Chapter 4
Taera
The knocks on the door slow.
Neither Ezran nor I move. Terror locks my body.
“Please—help—I need help!” a young woman cries out, muffled. I stiffen. That voice. I know it the way I know the rude bell over the door to the apothecary.
My brother’s brow twists. “It’s—”
“We don’t know it’s her,” I mutter. Ezran’s eyes harden with the same realization.
Recognizing the voice doesn’t mean it’s Clarice.
“Who’s there?” Ezran shouts, digging low into the new depths of his voice.
“It’s me, Clarice!” the voice calls, pained. “Please, you know me! I need your help.”
I want to help, but I hold back. “Prove it.”
“How in the desert am I supposed to do that?” She sounds miserable, upset.
I exhale shakily as I rifle through memories for something that only Clarice and I share. When one comes to me, I wince. I don’t look at Ezran.

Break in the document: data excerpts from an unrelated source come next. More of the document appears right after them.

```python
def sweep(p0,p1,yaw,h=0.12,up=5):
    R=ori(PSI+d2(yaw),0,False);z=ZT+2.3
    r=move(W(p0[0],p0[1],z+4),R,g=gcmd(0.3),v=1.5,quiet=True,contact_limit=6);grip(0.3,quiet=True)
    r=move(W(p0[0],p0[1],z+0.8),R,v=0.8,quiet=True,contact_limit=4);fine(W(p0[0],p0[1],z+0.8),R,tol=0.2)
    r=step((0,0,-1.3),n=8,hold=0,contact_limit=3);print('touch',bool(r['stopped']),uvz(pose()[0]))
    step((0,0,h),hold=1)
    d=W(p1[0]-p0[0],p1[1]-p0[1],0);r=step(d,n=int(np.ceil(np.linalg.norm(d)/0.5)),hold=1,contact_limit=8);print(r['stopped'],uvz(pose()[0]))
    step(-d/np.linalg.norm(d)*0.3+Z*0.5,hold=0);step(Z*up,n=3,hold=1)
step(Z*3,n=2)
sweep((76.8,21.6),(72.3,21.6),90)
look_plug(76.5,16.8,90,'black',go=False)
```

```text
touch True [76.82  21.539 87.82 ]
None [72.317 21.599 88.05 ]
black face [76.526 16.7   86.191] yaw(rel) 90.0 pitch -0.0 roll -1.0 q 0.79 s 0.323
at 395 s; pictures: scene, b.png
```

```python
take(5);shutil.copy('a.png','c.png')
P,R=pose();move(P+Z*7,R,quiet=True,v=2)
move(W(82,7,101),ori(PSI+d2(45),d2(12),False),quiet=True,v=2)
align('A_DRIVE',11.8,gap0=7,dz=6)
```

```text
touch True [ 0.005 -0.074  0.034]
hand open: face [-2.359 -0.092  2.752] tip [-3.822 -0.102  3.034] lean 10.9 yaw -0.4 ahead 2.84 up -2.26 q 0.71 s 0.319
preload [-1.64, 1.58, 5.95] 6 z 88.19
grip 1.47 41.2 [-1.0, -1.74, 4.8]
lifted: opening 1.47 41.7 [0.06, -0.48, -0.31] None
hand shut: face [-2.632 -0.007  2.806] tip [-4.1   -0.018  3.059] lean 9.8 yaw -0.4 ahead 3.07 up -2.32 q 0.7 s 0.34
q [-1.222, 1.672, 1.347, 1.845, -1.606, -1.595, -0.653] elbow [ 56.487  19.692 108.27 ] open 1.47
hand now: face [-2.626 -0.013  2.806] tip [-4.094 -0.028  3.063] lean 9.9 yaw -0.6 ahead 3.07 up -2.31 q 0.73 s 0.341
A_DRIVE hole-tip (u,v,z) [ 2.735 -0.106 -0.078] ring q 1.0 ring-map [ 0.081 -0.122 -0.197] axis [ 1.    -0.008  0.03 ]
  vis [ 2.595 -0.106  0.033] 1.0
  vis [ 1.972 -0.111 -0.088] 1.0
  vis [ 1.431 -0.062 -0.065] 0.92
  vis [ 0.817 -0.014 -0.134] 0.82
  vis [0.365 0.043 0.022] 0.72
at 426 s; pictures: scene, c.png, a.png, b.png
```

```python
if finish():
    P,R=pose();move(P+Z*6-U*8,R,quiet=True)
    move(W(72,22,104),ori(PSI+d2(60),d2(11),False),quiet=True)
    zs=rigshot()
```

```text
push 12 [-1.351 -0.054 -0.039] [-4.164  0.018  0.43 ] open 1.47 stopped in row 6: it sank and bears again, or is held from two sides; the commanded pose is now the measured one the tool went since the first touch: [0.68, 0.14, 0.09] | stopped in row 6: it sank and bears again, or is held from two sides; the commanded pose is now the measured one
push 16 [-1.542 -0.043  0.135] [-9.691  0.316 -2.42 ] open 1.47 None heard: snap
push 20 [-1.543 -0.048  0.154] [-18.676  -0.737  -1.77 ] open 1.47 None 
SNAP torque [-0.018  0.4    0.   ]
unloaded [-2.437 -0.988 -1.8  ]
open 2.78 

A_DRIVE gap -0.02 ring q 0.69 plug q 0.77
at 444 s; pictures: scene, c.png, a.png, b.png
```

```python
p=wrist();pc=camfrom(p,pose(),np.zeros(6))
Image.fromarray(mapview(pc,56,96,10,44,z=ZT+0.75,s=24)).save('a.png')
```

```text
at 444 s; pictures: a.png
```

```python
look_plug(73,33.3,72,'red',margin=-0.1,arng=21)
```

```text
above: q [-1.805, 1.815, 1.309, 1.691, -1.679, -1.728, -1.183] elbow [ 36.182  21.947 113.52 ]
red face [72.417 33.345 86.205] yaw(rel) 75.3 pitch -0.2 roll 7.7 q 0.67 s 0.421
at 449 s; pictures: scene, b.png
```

“What’s the last thing you told me before you left for the city?” I shout, louder than I want to.
Silence. Then, “That I shouldn’t be going in your place.”
I grimace. Ezran turns, shock clear across his face.
“It really is Clarice,” I say. He tries to catch my gaze, but I keep my eyes fixed on the door as I step forward and lift the bar.
The hinges creak as I crack it open. Blood pounds in my ears, helping drown out the whispers that swell at the opportunity to slip inside.
My head throbs, but I shove the pain back.
In front of the door stands my friend. Her wide chest heaves up and down like she’s been running. Was she being chased? By what? A giant sand puma, eyes glowing red in the dark? Why was she outside to begin with?
With another shaky exhale, I wave her furiously inside and she stumbles in.
The bar over the door slams back into place, and I step between her and Ezran.
Not a mage, I remind myself. I won’t fall for the same tricks that stole my mother. But I can’t calm down.
“What in the sands are you doing here?” I demand.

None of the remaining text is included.